Funds were also directed towards the sanctioned Aeroflot and Russian Railways. A total of $870 million was used for modernizing the St. Petersburg metro fleet, and another 50 billion bonds of Russian Highways for financing road construction.

"The difficult situation in Russia has forced the Kremlin to plug more holes with whatever resources are available. The Russian fund was supposed to serve a similar purpose as the Norwegian Oljefondet - the oil fund. While the Norwegians invest oil profits for future generations, Russians use it to douse fires," Dr. Bogucki points out.

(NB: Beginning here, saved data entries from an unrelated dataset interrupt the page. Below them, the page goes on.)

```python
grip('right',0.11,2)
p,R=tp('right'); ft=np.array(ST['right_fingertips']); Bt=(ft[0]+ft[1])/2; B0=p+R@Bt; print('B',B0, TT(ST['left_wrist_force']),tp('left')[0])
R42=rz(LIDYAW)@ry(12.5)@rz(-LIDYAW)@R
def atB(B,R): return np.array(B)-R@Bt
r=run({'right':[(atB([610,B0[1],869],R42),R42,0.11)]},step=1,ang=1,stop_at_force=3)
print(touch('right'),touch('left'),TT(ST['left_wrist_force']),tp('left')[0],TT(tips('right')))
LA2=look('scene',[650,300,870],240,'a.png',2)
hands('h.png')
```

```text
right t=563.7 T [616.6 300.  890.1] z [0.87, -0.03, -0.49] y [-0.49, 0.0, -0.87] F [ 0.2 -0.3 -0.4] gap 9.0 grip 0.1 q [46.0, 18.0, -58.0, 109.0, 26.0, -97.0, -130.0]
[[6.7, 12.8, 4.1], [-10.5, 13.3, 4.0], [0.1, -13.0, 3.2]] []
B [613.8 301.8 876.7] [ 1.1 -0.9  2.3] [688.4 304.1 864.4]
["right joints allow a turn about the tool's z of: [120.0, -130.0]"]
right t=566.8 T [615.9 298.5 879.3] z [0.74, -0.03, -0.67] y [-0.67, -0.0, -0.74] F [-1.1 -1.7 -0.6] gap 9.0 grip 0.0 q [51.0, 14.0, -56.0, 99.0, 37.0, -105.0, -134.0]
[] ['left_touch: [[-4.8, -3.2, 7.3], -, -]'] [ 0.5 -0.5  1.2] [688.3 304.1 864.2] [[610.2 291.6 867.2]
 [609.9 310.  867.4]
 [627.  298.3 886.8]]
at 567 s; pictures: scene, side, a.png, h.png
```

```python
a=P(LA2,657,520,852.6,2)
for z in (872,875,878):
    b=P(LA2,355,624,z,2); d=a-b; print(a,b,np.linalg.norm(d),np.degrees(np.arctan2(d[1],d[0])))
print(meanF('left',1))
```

Money from the NWF was also used to save Otkritie Bank from VTB, which was bought out. Funds were also invested in companies listed on the Moscow Stock Exchange, shares of Sberbank, or the purchase of a controlling stake in the Central Bank (in 2020 - as indicated by the Meduza portal). Further to these expenditures, the Ministry of Finance plans to tap into the fund this year for an additional 1.3 billion rubles to cover the country's deficit.

Bloomberg reported in mid-January that the war in Ukraine has cost nearly half of Russia's liquid assets, and the dwindling of assets accumulated over years leaves the Russian nation vulnerable to shocks.

Meduza portal highlights that at the current rate of spending, the fund will maintain stability if a barrel of Russian oil keeps at a level of $73. However, the price of Russian benchmarks traded in Primorsk, including Urals oil, sits around $60-62 per barrel. This means the "oil and gas fund," meant to safeguard Russia's future, is under significant pressure, and any blow to Russian raw materials will hasten Russia's "dark hour."